Anti-cloning amendment in Senate higher-ed omnibus bill

What does "human cloning" mean?

The inclusion of an anti-cloning amendment into the Minnesota Senate higher education committee’s omnibus bill, approved this evening, has DFLers suggesting the Republicans pulled a fast one.

The amendment essentially prohibits the use of state and federal funds for “human cloning,” and is a paired-down version of what came up in the Senate this week. (You can read about similar Minnesota bills here.)

The main point debated this evening: what “human cloning” means and what the author, Sen. Michelle Fischbach (R-Paynesville), is trying to do with her amendment.

Here’s the main language:

No state funds or federal funds the state receives for state programs may be used to either support human cloning or to pay for any expenses incidental to human cloning. For purposes of this section, “cloning” means generating a genetically identical copy of an organism at any stage of development by combining an enucleated egg and the nucleus of a somatic cell to make an embryo.

The big question: Is Fischbach trying to ban “reproductive cloning” (the cloning of fully formed human beings, which much of the public and scientific community opposes) or “therapeutic cloning” as well (the cloning of tissue for use in the treatment of diseases, which many scientists support)?

It’s a key question. Democrats on the committee, along with one U of M scientist who testified earlier this week, worried that banning therapeutic cloning would damage the state’s research reputation, resulting in lost prestige, revenue and jobs.

This evening, despite repeated questioning, Fischbach wouldn’t say which form of cloning she was targeting — only that she was against “human cloning.”

That led at least one DFLer to suggest she was hiding her true intent — the banning of all cloning. By using the overly broad expression “human cloning” in the amendment, they said, she would confuse the public, which tends to associate “human cloning” with reproductive cloning.

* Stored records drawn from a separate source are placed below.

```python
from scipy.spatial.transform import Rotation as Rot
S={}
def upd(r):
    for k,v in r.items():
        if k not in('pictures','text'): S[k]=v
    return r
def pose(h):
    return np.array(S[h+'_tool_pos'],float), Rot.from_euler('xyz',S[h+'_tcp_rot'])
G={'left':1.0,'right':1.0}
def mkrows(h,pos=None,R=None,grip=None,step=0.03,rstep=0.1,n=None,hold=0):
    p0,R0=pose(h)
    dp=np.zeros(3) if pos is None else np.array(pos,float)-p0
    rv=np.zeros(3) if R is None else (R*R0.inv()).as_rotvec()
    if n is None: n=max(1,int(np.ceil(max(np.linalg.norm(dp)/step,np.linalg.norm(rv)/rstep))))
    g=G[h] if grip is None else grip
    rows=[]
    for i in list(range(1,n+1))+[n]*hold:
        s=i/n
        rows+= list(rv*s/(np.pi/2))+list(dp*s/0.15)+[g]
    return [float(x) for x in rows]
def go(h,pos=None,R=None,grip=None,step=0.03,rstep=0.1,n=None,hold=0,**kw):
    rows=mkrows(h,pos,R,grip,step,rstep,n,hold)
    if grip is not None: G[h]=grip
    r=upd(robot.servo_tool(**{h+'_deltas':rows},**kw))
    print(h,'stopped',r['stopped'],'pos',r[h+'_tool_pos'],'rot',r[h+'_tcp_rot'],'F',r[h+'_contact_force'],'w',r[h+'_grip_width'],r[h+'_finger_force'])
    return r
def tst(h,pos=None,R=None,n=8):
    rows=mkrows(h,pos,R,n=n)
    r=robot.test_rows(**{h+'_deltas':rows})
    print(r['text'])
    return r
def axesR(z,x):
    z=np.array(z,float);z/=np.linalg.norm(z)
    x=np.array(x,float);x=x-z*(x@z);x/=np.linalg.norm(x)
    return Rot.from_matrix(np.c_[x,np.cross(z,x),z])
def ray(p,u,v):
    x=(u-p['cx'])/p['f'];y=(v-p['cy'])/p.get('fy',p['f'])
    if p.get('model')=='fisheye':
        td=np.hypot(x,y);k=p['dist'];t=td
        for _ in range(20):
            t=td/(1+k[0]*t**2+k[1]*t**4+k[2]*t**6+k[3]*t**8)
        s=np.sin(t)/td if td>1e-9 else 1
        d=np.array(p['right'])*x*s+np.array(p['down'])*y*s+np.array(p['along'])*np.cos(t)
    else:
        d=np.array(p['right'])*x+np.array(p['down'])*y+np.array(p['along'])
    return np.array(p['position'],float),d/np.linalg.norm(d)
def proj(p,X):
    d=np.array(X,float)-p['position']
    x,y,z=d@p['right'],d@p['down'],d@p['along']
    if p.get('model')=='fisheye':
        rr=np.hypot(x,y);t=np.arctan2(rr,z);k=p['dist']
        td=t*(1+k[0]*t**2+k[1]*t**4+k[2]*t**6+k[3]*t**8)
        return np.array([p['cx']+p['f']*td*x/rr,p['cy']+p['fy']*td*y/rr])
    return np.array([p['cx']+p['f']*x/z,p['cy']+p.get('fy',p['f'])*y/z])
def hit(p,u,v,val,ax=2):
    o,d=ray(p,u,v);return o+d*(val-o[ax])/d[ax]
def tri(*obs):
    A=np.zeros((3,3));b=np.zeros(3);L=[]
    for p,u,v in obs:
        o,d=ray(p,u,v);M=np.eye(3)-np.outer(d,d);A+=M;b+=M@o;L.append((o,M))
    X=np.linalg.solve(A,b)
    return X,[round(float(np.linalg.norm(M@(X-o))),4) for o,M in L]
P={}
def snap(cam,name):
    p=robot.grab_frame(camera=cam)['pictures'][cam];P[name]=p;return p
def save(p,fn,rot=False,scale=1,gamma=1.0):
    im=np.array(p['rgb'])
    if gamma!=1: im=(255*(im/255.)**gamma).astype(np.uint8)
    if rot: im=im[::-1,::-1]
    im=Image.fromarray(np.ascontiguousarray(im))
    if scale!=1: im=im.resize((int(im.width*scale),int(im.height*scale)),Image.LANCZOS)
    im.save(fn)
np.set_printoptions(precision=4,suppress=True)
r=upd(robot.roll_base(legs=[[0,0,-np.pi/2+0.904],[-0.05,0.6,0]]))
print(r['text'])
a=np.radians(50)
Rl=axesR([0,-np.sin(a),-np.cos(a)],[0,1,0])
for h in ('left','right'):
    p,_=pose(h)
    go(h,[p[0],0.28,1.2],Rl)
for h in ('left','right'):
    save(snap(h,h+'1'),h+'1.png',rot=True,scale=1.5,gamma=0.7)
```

The only person present to testify at the session was a member of the Minnesota Citizens Concerned for Life (MCCL), whose executive director is Fischbach’s husband. She spoke in favor of the amendment.

That prompted DFLers to complain that the Republicans had pulled a fast one — by adding the amendment at the last minute to prevent opposition testimony, adding it to what was essentially a finance bill, and using confusing, overly broad terminology.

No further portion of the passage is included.